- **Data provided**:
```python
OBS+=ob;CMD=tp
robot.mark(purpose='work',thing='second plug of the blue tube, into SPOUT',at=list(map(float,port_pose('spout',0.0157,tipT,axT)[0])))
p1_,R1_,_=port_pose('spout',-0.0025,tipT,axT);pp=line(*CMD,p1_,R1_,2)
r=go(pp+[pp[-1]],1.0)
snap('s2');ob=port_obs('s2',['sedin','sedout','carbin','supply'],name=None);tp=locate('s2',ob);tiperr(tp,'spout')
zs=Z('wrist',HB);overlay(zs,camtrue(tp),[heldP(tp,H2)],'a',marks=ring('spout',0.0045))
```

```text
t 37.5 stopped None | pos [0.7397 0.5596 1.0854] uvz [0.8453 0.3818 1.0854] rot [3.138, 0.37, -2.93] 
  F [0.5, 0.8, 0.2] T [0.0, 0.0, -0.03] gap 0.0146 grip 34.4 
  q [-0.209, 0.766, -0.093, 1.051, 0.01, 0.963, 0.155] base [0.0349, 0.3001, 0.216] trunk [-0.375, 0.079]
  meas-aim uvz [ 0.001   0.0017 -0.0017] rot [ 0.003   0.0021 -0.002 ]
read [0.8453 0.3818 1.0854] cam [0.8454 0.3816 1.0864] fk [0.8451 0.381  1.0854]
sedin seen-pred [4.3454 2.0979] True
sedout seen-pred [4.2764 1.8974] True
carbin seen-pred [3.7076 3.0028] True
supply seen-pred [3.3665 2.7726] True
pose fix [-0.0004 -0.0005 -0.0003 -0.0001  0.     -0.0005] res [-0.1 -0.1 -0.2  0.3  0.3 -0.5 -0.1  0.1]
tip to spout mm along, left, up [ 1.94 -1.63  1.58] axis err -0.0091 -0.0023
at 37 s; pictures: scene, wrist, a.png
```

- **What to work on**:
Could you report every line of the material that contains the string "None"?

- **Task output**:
snap('s2');ob=port_obs('s2',['sedin','sedout','carbin','supply'],name=None);tp=locate('s2',ob);tiperr(tp,'spout')
t 37.5 stopped None | pos [0.7397 0.5596 1.0854] uvz [0.8453 0.3818 1.0854] rot [3.138, 0.37, -2.93] 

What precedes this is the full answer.